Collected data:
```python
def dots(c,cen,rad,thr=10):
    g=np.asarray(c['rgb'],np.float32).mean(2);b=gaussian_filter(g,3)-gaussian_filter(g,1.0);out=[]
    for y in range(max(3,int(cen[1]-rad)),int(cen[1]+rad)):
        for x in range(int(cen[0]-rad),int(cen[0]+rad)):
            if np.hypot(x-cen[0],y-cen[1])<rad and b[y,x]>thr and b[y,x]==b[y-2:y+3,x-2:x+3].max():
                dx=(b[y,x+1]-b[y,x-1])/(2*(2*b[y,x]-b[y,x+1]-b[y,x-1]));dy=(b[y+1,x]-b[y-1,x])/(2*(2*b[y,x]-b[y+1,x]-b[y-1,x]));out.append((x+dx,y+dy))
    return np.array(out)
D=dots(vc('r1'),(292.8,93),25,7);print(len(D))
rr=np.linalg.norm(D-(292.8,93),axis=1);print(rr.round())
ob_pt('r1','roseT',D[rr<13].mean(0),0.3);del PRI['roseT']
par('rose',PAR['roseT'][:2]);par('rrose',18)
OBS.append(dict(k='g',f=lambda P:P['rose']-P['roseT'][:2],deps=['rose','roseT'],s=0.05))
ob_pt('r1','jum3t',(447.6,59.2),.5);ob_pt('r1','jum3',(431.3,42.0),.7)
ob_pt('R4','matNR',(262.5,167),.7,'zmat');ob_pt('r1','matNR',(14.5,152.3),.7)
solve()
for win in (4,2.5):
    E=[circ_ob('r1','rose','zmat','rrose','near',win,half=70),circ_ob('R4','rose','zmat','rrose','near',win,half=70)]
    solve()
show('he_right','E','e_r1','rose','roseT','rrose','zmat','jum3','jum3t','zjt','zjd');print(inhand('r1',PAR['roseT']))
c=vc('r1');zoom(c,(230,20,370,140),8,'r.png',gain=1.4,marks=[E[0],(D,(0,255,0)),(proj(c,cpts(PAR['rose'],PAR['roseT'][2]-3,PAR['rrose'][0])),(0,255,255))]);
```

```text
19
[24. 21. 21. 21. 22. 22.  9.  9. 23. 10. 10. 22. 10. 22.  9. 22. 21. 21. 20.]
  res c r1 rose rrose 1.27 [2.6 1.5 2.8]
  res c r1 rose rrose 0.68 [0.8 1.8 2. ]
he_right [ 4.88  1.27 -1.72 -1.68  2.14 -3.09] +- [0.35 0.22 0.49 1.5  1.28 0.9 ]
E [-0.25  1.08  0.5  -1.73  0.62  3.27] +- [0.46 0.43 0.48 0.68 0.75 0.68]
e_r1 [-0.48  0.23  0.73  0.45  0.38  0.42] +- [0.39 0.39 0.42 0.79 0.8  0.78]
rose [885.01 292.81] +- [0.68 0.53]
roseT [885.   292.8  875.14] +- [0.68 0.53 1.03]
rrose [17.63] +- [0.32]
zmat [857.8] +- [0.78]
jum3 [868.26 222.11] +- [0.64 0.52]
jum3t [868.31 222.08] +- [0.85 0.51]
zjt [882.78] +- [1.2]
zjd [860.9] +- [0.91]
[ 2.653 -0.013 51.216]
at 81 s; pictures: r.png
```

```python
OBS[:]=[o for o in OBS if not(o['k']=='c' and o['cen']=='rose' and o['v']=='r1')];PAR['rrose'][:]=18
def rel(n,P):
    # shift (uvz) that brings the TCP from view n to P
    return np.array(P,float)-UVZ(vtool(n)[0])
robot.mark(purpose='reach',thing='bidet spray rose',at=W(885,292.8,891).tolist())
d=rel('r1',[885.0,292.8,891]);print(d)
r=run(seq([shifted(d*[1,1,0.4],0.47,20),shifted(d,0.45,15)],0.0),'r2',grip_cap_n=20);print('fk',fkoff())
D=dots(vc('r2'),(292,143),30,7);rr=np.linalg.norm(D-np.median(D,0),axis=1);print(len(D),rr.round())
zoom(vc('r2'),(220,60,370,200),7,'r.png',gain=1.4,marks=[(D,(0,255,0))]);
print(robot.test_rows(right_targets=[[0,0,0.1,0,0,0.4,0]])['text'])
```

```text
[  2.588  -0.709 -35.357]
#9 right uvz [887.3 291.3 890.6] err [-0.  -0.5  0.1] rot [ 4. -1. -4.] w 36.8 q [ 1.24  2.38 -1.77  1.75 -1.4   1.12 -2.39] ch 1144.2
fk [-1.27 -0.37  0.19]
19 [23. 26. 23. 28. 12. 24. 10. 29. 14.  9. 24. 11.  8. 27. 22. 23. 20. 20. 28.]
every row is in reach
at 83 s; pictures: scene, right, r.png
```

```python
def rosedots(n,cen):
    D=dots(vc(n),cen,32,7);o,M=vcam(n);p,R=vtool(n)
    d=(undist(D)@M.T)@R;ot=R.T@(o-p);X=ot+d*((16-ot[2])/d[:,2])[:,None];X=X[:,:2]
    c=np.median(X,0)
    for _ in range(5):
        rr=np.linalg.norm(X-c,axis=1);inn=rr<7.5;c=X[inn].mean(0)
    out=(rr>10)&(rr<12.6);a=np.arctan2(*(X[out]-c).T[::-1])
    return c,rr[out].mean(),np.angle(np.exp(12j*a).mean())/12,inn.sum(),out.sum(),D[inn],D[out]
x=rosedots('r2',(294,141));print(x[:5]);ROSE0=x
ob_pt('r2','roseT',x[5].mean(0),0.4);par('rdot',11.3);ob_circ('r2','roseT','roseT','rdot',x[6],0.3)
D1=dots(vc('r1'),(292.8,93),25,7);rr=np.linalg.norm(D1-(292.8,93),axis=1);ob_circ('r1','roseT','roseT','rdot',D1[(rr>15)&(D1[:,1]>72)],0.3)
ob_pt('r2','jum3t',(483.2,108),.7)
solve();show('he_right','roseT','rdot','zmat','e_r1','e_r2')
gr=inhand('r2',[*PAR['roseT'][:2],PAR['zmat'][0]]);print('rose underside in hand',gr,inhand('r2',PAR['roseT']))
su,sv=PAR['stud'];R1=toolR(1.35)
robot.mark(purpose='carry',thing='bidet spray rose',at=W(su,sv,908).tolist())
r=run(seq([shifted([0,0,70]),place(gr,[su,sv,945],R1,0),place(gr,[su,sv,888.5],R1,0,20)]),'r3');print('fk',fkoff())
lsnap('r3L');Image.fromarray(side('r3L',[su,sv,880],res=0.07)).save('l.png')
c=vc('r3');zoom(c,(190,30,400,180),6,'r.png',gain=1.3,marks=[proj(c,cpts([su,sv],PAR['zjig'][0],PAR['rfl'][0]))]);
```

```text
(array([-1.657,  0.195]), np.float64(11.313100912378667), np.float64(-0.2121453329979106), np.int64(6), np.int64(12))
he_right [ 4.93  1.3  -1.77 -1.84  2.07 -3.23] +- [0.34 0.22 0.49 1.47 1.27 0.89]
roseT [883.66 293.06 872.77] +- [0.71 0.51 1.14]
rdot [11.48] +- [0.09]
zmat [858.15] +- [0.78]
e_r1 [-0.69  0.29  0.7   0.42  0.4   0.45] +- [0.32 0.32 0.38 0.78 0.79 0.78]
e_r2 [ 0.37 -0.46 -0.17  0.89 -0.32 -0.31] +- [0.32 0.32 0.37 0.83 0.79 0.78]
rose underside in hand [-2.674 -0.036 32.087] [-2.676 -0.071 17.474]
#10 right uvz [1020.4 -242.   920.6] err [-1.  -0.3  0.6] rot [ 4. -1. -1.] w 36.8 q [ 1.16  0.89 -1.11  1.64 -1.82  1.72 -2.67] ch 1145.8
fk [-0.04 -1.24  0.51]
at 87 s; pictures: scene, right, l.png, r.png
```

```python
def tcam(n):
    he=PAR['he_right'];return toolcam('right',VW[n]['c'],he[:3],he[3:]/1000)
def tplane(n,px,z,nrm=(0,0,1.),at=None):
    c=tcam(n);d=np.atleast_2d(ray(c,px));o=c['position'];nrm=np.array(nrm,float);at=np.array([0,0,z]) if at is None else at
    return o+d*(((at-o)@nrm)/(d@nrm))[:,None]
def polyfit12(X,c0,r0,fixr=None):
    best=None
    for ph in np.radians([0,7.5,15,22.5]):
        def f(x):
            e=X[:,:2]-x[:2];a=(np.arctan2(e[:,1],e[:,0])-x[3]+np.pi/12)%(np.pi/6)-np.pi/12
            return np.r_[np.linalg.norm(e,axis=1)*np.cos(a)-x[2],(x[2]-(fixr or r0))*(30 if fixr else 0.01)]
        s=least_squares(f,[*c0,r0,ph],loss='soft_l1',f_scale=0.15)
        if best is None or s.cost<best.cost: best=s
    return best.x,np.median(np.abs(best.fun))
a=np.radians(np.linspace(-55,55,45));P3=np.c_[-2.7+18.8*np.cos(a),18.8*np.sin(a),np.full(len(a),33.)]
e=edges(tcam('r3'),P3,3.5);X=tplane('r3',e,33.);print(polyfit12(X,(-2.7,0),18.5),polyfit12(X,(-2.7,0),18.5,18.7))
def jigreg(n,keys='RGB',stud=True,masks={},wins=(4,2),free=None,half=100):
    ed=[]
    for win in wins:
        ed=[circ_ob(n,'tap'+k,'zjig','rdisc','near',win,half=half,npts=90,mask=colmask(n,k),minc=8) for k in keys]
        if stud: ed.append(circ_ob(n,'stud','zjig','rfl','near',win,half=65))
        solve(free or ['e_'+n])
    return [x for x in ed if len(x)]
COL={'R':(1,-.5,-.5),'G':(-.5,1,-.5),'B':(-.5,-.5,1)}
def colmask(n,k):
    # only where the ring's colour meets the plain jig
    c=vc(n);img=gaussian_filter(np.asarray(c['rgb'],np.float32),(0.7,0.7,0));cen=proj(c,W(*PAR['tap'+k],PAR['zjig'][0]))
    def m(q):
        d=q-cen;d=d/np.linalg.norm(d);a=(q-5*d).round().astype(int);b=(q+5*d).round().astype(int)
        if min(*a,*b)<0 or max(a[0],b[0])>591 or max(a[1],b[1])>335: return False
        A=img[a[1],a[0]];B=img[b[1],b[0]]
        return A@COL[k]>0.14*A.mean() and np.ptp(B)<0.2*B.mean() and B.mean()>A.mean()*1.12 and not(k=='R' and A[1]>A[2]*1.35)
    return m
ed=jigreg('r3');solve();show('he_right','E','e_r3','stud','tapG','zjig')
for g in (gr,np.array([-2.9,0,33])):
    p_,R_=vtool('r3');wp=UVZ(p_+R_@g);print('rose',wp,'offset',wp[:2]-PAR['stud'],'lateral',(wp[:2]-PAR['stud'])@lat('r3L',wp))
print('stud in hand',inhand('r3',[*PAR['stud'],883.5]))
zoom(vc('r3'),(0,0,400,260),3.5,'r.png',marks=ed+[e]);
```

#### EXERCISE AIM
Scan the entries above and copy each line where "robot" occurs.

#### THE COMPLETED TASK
robot.mark(purpose='reach',thing='bidet spray rose',at=W(885,292.8,891).tolist())
print(robot.test_rows(right_targets=[[0,0,0.1,0,0,0.4,0]])['text'])
robot.mark(purpose='carry',thing='bidet spray rose',at=W(su,sv,908).tolist())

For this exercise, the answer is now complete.